Первый незаметно сглатывает ком в горле и, поравнявшись с сидящими у стены, присаживается перед ними на корточки.
— Что за мрачные лица? — мягко спрашивает он. — Скоро отбой, а вы совсем не играете?
Собственный голос звучит так заботливо, что Хенри почти хочется рассмеяться. Или снова разрыдаться. Оказывается, он может стоять перед детьми после душевой, после слёз, после крови Семь под ногтями и всё равно говорить так, будто сейчас поправит кому-нибудь воротник и предложит пирамидку.
Взгляд перебегает от одного бледного лица к другому. Они все смертельно напуганы. Но то, как смотрят на него Одиннадцать и Девять, оказывается невыносимым. Девочки жмутся друг к другу у стены. Хенри даже не нужно долго думать, почему. Девять боится за подругу. Элевен — за него.
Нет. Не смотри так.
Он вымучивает мягкую, сочувствующую улыбку.
— Всё в порядке. Семь перенапряглась, и мы все очень за неё перепугались.
Думай. Думай. Думай.
— К счастью, сама Семь отделалась лёгким испугом.
Когда ей было пугаться, если всё случилось за секунду?
Вот теперь начинается настоящая ложь. Она должна быть простой. Мягкой. Такой, чтобы дети захотели в неё поверить.
— Я подождал, пока она придёт в себя, — продолжает Хенри тем же спокойным голосом. — Ей сделали переливание крови, и сейчас она чувствует себя намного лучше.
Ложь ложится на язык мерзко, но послушно. Хенри ненавидит себя за это. Он переводит взгляд на Девять и делает голос чуть теплее. Даже доверительным.
— Она просила узнать, разрешишь ли ты ей поиграть с твоей новой машинкой, когда она вернётся.
Красный болид всё ещё при ней. Девочка сжимает его обеими руками, будто всё это время держалась не за игрушку, а за последнюю оставшуюся нитку между собой и Семь. Верит Девять не сразу, но хочет поверить так отчаянно, что её лицо меняется у него на глазах. Девочка смотрит на красный болид, потом на Первого и тянет игрушку ему. Молча. Дрожащей рукой. С готовностью отдать единственную собственную вещь, если это каким-то образом поможет вернуть Семь.
Вот теперь Хенри почти ломается.
— Оставь у себя, дорогая, — он мягко качает головой. — Я передам ей, что ты хотела отдать машинку. Но лучше вы потом поиграете вместе. Хорошо?
Девять поджимает губы и кивает. Верит. Или очень старается. Хенри почти ласково проводит ладонью по её бритой голове. Жест выходит мягче, чем он рассчитывал. Потом взгляд сам цепляется за Элевен, и Первый чувствует, как внутри снова что-то опасно сдвигается. Одиннадцать смотрит на него чересчур внимательно. Не только с детским страхом, не только с ожиданием хороших новостей о Семь. В её огромных глазах всё ещё живёт то самое наивное, невыносимое сочувствие. Ей нужно знать, что с ним всё в порядке. С ним.

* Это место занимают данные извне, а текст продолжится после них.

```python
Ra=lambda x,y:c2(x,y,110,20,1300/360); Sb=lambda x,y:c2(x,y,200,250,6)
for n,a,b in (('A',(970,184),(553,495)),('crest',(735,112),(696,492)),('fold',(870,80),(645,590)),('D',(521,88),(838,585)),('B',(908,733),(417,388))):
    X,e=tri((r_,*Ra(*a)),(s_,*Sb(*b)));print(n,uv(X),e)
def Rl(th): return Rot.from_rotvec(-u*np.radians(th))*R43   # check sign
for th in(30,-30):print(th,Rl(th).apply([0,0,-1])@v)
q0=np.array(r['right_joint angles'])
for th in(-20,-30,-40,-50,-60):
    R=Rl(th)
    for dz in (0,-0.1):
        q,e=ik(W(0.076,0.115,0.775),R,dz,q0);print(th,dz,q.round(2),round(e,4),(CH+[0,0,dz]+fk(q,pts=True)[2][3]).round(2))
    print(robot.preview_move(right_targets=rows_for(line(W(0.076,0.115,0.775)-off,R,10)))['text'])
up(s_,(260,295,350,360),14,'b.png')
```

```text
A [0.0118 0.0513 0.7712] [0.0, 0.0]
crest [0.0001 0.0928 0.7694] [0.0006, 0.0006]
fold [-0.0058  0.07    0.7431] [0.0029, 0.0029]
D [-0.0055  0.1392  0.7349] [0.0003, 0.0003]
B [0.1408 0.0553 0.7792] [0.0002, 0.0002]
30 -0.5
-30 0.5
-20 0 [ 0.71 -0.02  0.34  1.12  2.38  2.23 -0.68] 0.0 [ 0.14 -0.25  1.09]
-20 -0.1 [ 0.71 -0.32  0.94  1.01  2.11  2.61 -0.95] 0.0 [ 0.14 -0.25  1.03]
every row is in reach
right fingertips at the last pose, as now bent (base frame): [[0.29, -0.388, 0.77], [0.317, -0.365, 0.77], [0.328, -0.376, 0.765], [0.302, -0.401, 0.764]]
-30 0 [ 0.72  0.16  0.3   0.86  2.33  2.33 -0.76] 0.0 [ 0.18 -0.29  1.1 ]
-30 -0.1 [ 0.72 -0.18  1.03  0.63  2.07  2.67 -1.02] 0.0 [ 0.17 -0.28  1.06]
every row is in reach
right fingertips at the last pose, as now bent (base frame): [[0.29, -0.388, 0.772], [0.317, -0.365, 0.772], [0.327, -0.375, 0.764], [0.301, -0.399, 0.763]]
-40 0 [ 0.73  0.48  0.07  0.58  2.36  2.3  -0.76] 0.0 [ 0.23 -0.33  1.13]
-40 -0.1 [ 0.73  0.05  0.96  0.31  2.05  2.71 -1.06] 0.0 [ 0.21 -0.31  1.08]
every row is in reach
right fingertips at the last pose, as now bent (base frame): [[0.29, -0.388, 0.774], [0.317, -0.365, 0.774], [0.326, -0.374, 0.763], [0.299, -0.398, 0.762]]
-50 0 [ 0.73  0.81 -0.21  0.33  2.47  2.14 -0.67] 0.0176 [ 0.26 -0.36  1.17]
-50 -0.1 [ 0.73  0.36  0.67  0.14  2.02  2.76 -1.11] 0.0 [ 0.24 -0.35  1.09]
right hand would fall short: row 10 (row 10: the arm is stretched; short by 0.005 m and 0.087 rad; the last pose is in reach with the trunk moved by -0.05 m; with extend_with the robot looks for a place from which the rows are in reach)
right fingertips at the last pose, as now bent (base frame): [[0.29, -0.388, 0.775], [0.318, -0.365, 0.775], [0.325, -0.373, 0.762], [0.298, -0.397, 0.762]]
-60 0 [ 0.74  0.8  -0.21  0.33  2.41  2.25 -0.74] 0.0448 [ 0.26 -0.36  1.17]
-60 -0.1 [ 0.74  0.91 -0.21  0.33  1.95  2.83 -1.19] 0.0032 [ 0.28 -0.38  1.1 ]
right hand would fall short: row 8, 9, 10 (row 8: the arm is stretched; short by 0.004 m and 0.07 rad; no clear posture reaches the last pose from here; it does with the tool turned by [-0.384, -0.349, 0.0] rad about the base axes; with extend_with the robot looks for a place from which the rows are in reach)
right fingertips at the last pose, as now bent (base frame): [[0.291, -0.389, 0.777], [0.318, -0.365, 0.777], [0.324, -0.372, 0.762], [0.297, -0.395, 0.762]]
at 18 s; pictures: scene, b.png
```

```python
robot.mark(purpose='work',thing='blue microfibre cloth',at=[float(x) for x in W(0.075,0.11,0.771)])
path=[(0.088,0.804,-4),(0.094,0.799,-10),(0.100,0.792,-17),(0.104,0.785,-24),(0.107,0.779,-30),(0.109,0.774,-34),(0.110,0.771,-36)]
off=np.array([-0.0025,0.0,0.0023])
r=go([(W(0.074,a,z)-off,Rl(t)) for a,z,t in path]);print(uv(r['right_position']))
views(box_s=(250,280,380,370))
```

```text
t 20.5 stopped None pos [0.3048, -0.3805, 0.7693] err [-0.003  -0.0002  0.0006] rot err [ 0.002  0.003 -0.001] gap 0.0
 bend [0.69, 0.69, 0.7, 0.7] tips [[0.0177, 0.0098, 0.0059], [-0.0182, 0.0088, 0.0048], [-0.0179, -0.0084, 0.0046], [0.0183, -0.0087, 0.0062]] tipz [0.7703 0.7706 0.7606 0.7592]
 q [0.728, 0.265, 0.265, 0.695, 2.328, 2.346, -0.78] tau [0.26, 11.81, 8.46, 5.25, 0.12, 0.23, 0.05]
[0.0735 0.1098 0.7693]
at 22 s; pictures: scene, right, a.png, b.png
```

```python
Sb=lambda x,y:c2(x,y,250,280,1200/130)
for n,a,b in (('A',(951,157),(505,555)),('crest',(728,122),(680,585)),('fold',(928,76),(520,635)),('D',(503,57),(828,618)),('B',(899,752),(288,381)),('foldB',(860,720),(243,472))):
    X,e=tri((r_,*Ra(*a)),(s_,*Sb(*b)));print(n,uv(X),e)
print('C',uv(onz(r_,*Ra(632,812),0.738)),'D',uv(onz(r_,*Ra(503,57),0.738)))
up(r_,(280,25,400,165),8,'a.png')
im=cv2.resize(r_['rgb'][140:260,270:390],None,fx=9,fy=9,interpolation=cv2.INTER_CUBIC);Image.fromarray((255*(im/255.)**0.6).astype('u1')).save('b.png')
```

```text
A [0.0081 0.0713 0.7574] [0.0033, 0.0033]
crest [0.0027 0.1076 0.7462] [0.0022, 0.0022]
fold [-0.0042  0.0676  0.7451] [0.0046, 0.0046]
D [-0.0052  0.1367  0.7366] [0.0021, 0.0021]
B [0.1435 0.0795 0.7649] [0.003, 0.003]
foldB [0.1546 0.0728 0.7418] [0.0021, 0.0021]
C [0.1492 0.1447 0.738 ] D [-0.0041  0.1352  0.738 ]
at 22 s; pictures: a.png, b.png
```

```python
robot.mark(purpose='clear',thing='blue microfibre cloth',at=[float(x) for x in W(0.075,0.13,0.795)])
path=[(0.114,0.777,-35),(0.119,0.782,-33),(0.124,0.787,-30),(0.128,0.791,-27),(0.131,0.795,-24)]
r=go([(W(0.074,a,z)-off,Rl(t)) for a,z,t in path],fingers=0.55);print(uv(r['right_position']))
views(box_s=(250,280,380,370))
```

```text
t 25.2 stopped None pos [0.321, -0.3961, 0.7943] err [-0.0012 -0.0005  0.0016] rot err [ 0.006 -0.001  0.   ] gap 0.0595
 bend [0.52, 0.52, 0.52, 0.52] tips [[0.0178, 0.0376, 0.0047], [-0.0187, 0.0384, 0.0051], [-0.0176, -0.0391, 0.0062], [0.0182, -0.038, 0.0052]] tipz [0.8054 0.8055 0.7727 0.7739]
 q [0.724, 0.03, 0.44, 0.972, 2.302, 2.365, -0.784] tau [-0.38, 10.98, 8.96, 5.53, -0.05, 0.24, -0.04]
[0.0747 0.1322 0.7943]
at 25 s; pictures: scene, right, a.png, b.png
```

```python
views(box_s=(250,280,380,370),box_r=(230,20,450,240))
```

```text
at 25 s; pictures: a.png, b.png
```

Первый пытается заверить её взглядом: его не наказали. Он здесь. Говорит. Улыбается. Цел и невредим настолько, насколько вообще может быть целым принадлежащий лаборатории человек с Сотерией в шее. Кажется, Одиннадцать верит ему куда более охотно, чем Девять.
Его маленький птенчик.
Крил улыбается Элевен искреннее, чем следовало бы, и накрывает её ладошку своей.
— Вы сегодня здорово испереживались. Я горжусь тем, что вам так дорога ваша сестра, и обязательно всё ей передам. Уверен, она тоже будет очень рада.
Очень правдоподобная ложь. Мерзкая и гнусная именно потому, что звучит почти как забота. Гладкая, мягкая, почти утешающая. Именно такими словами удобно зашивать детям глаза после того, как они уже всё увидели.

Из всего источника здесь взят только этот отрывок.